Pobric writes: "If saying that Twombly was an artist and not a historian seems obvious, the implications of that probably aren’t. When we say that Twombly was a painter interested in art history, all that means is that his working through the history of art was material and not theoretical. Whatever affinity he had for the School of the Fontainebleau is therefore going to be mediated through the material practice of his painting. That filter—the process of making work with influences in mind—therefore obscures the connection between the final picture and the influence, making the connection highly tenuous."
Link to Post:
http://hyperallergic.com/55657/flying-blind-de-koonings-closed-eye-drawings/
Thomas Micchelli discusses the "blind" drawings of Willem de Kooning, now on view in the exhibition Eyes Closed/Eyes Open: Recent Acquisitions in Drawings at the Museum of Modern Art, New York, through January 7, 2012.
Micchelli writes: "De Kooning’s hand... feels out the image in two dimensions, creating space and volume that exists in its own enclosed precinct. I speculate that the sensation would not be far removed from the way he squeezed clay between his fingers to make his gangly, clotted sculptures, which were always one or two steps removed from being bas-reliefs. These drawings would be marvelous by any standard; that they were done blindly is astonishing. The sensitivity of touch, the rawness of the sexuality, the tactility of the forms, the wit and invention of the imagery, and the ethereal gradations of the charcoal line are masterful even by de Kooning’s very high bar."
Link to Post:
http://blogs.artinfo.com/modernartnotes/2012/07/revisiting-pollocks-mural/
Tyler Green revisits a two part interview with Pepe Karmel co-curator of the 1998 MoMA Jackson Pollock Retrospective, about Pollock's monumental, breakthrough painting Mural, which is currently undergoing a well publicized conservation.
In part one Karmel notes that "It's an important painting for Jackson Pollock because it's the moment that announces his future as a painter of large, mural-scale paintings that become environments, and furthermore paintings that are in this distinct, all-over style that changes people's idea of what a painting might be."
In part two Karmel remarks that at the time "I don't think it had the kind of impact the later paintings had.
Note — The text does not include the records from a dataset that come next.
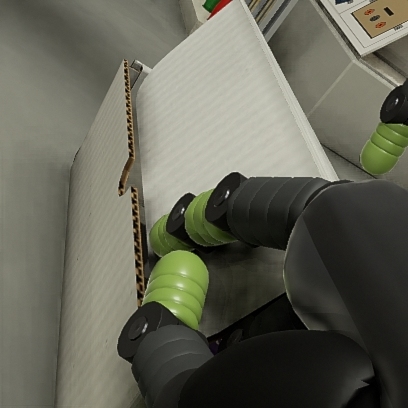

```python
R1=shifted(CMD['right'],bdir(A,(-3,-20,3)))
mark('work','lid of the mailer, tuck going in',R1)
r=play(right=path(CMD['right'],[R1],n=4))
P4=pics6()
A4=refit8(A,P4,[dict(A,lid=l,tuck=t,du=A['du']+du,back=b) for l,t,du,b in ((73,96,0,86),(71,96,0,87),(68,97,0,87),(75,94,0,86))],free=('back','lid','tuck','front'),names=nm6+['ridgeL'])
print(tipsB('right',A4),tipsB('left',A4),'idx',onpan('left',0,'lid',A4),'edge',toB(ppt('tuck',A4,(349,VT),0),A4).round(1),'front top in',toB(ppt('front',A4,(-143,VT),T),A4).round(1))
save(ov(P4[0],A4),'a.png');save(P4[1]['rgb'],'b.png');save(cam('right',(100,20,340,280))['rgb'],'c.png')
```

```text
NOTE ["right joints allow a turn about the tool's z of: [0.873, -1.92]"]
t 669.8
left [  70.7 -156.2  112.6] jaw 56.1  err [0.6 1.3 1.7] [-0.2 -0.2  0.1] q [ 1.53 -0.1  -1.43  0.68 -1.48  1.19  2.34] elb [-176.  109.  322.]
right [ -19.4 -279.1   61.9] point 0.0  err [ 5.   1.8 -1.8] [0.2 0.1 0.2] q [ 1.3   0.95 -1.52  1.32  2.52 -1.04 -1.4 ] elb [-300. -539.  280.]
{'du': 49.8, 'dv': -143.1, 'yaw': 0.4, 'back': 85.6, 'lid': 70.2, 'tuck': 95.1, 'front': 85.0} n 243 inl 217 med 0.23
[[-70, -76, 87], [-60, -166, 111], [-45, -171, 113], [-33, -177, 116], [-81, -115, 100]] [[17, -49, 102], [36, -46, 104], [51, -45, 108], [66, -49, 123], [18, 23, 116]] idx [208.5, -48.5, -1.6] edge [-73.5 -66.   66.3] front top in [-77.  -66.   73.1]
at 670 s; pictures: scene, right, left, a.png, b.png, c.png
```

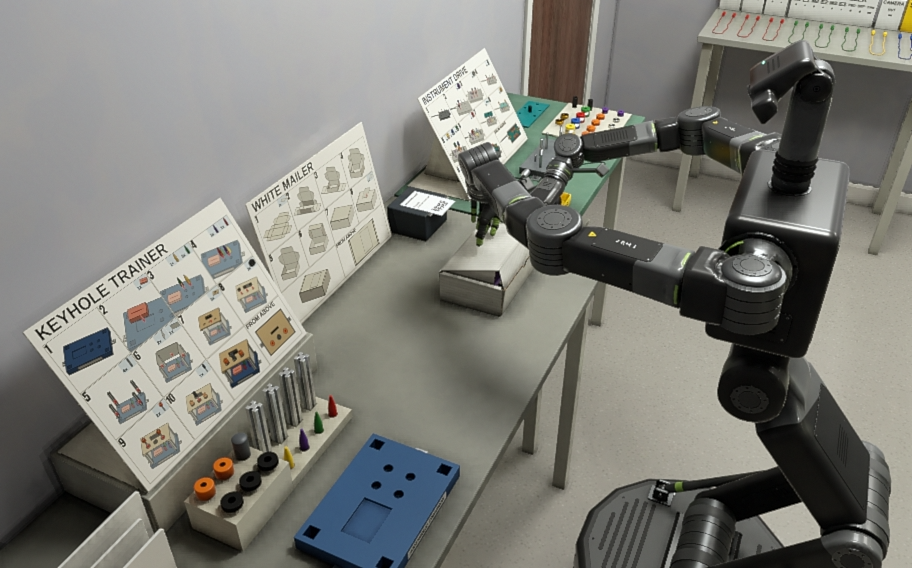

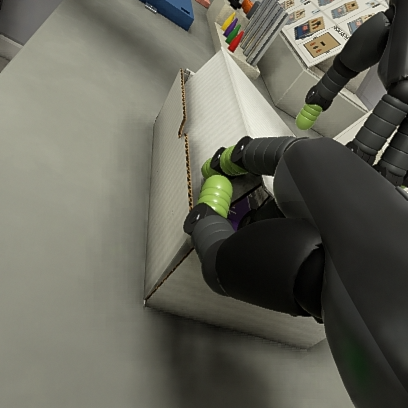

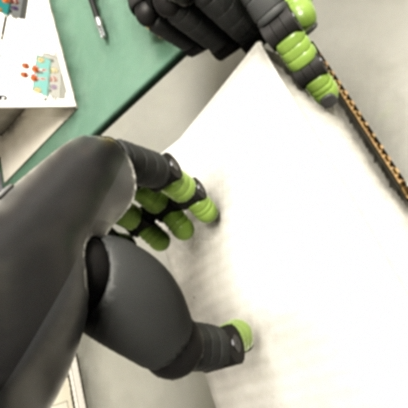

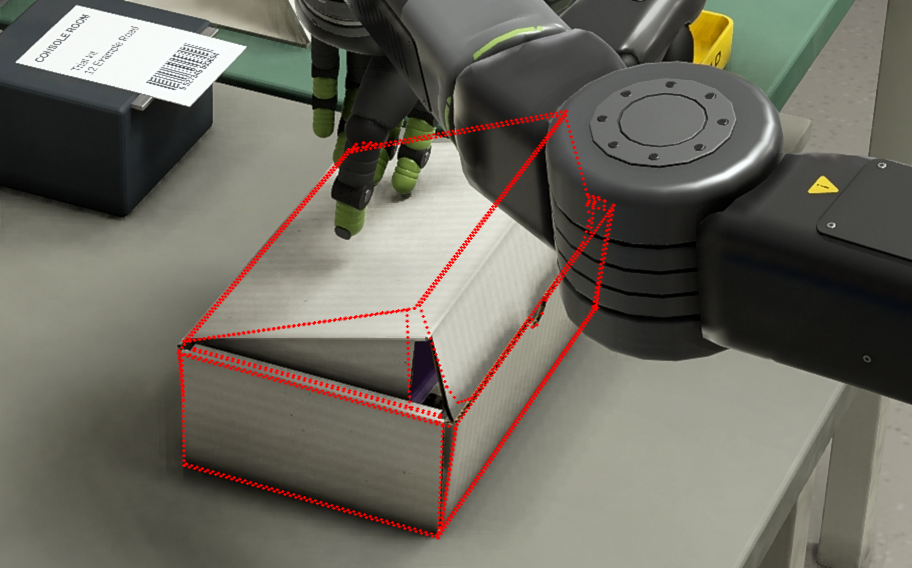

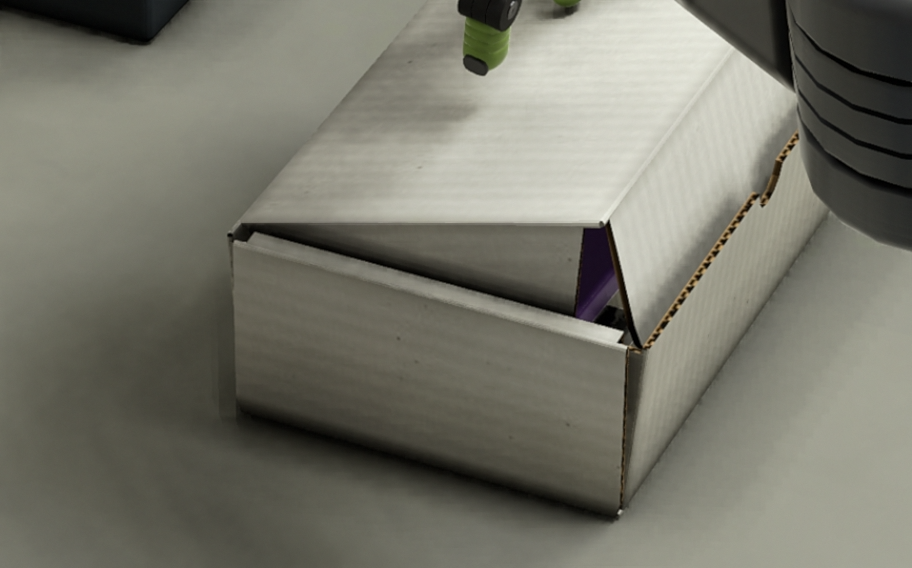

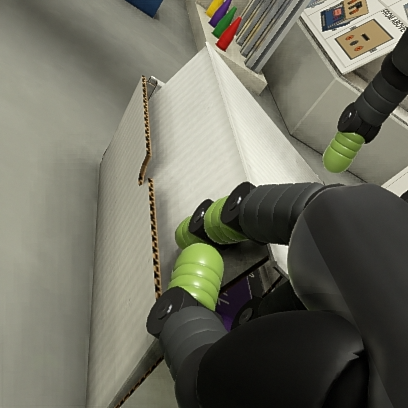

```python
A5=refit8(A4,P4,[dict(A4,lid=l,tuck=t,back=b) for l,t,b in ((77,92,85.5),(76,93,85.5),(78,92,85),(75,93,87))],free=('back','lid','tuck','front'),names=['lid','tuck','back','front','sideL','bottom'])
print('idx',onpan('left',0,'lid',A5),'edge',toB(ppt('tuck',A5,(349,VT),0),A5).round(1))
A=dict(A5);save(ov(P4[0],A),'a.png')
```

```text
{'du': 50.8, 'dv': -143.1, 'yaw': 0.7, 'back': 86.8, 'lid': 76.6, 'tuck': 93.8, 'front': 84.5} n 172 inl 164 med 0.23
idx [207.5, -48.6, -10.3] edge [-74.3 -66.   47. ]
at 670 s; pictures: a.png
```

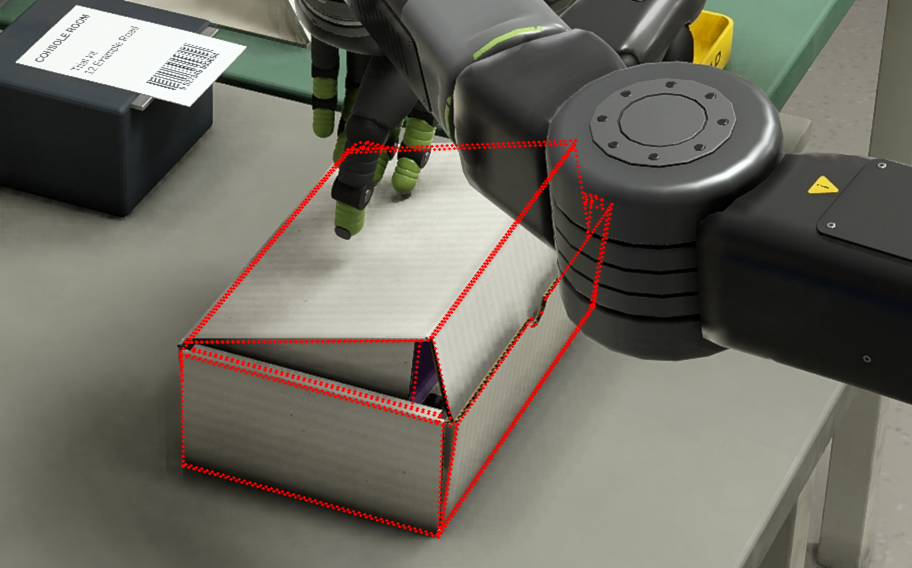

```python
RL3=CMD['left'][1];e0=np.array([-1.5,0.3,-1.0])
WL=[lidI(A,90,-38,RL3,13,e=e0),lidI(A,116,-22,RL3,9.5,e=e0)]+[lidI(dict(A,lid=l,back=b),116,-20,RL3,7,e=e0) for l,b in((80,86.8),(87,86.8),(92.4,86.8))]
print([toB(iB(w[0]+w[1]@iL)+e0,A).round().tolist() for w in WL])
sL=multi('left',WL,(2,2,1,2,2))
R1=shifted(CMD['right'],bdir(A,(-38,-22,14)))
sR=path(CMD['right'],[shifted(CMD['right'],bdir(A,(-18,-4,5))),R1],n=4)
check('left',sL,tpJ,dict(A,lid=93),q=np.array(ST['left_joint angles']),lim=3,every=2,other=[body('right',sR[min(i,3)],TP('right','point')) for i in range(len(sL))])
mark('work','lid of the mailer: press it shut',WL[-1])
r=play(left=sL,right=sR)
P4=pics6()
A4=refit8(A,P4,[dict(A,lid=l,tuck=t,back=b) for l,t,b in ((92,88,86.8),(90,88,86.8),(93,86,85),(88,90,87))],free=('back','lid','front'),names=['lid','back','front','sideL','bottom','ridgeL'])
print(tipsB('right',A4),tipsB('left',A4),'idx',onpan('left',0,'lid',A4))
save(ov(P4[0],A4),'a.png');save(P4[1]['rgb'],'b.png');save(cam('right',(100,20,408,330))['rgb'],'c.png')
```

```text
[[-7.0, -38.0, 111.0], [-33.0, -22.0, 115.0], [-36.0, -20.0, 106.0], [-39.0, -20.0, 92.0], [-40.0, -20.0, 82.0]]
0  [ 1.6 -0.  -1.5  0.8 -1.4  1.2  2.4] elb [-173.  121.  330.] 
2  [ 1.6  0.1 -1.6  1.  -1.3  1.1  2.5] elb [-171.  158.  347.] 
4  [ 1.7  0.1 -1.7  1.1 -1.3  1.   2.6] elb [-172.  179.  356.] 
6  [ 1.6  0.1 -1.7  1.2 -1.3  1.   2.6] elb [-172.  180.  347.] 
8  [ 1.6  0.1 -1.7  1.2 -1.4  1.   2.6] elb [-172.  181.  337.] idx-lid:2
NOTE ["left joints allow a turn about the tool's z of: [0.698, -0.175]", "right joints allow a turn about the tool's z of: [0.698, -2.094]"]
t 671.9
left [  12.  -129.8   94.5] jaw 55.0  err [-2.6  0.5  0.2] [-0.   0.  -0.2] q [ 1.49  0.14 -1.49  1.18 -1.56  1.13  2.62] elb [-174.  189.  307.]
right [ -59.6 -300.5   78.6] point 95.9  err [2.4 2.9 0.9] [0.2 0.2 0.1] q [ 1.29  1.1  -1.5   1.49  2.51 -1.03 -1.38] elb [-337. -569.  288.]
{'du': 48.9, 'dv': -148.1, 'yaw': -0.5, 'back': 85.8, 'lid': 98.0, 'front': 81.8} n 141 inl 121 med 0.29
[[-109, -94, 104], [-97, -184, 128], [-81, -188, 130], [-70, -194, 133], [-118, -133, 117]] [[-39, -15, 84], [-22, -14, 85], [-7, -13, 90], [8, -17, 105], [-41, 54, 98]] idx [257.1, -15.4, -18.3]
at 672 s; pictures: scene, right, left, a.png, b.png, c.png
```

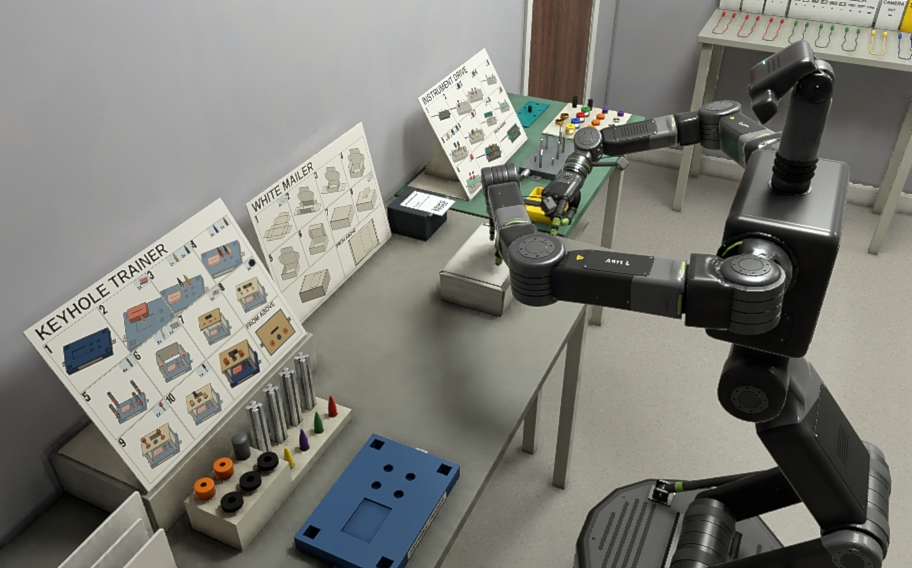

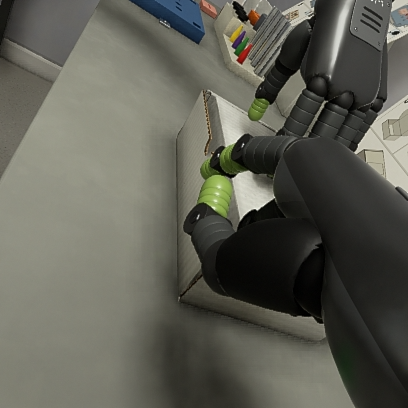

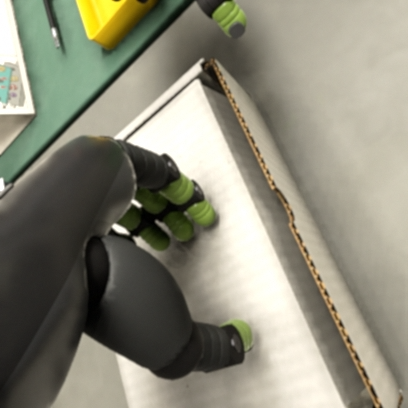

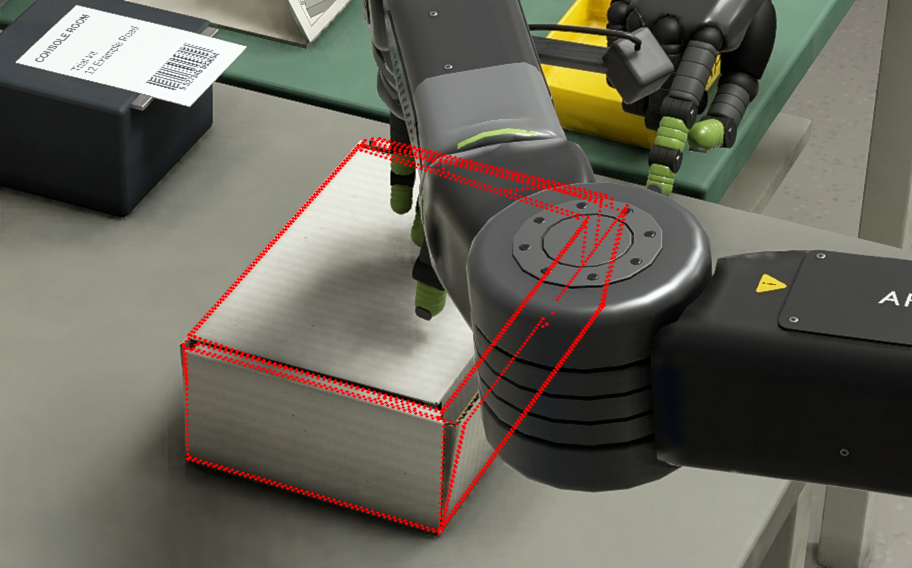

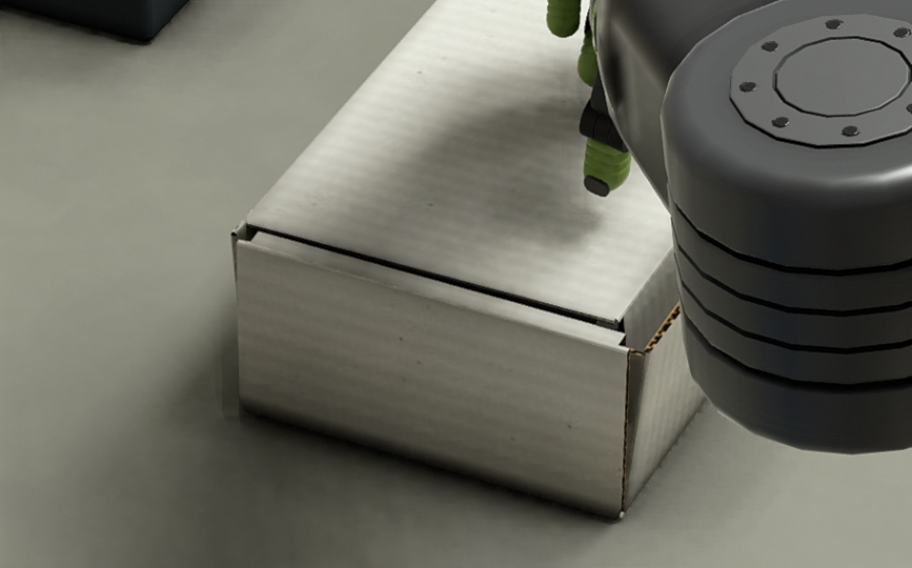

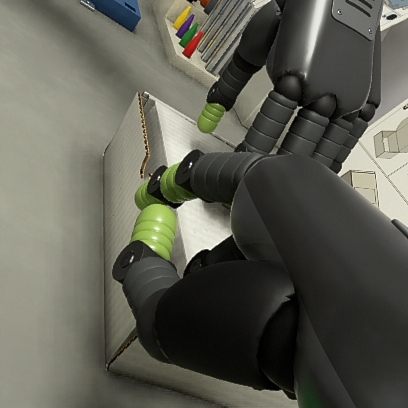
It was a bit of a one-off, after which he went back to making smaller paintings. It probably didn't make that much sense to people. They may have been impressed by it, but by itself it didn’t announce a new style. Aesthetically, looking back, we go, 'Aha, this is it. This is when he gets there, even prematurely, and then goes away from it.' I’m guessing other people, including artists, who saw it didn't understand its implications for some time."
Link to Post:
http://mnaves.wordpress.com/2012/07/19/off-the-cuff-and-on-the-money-richard-diebenkorn/
An essay on the achievements of Richard Diebenkorn, republished by Mario Naves on the occasion of the exhibition the exhibition Richard Diebenkorn: The Ocean Park Series, on view at the Corcoran Gallery of Art, Washington D.C. through September 23, 2012.
Naves writes: "Matisse is the crucial source for the Ocean Park pictures. Not a few observers, after visiting the Matisse in Morocco exhibition at MOMA in 1990, remarked upon the similarity of the backdrop for Zorah on the Terrace (1912) to Diebenkorn's paintings. It is a not adventitious historical rhyme, as Diebenkorn would have been the first to admit. Yet to claim that he did little more than finesse (and fret over) Matisse for almost thirty years is to mistake a profound engagement with tradition for accomplished hackwork. With their pensive harmonies and stoic elegance, the Ocean Park paintings divulge their antecedents without reiterating them... Diebenkorn knew that the hurdle of tradition is not to recapitulate history, but to make tradition speak in a form that is as individual as it is contemporary. He also knew when it needed prodding. By transmuting his forebears into something personal and fresh, Diebenkorn claimed his status as an unapologetic modernist."